“是谁?”

    “什么是谁?”

    雷雨突然冒出一个问题,程天亚赐一脸疑惑地反问他。

    “程局长,你别在我面前装糊涂。老实交待,你是不是已经知道死者的身份。”

    雷雨是突然警醒,案子一直是他们在调查,调查搜寻到的证据、资料都在相关部门手上,若不是有人上报,上面不可能知道死者的身份,要求他们终止调查。

    而在首都公安局里面,能接触到案子并且有权悉知所有证据资料,还有权往上报的,只有面前这位建国以来最年轻的首都公安局局长。

    本人却故意给他装糊涂,假装不知道他在问什么事情。

    “是。”

    程天亚爽快地承认,以雷雨的精明和较真劲,他不可能隐瞒自己已经知道真相的事实。

    雷雨的眼睛马上闪闪发亮,激动地问:“是谁,十八名死者他们都是什么人,凶手又是什么人,是多人行凶,还是一人作案,死者是干什么的,是江湖仇杀还是私人恩怨,是家族内部财产纠分还是情杀,或者是因为利益冲突、分赃不均,是买凶杀人还是仇人自己亲自上阵?”

    “无可奉告。

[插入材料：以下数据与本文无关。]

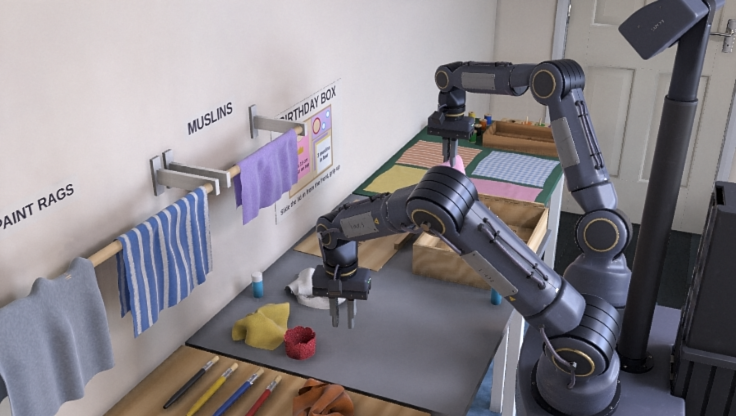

”

    雷雨像机关枪一样,迅速向程天亚抛出十多个问题。

    程天亚只轻飘飘回他四个字——无可奉告,还好心提醒他:“雷雨,警队的纪律和规定,你不会不懂吧。”

    以雷雨的老牛般顽固执拗的的性格,若不说点硬话怕是震不住他,程天亚直接把纪律和规定摆上台面。

    “程局,纪律和规定我当然懂,你可以在不违反纪律的规定的前提下,透露一点点信息。”

    雷雨这是以退为进,上面不让他继续调查就算了,还不打算让他知道死者的身份可不成,想了想道:“程局长,你不用说出死者的名字和身份,给出大体的方向,比喻是死是属于那种社会群体,这点要求不过份吧。”

    大有打破沙锅问到底的劲头。

    程天亚能这么快升任首都公安局局长,除了有薄冰暗中出力和家族的背景外,还有原于他自身的精明,以及他对首都这个圈子的熟悉。

    雷雨的性子他还不明白,给他一点点信息,他就能给你查个十分通透。

    回答依然是四个字——无可奉告。

    程天亚再次语重心长提醒:“雷雨,记住这里首都,有些事情的机密性不是你我能碰的。”

    “可是……”

    程天亚抬手打断雷雨的话:“我知道你凡事要弄个明白的性子,具体情况我不能透露给你,不过我可以十分肯定地告诉你,他们全都是死有余辜,根本不值得你为申张正义,而且这样死算是便宜他们。”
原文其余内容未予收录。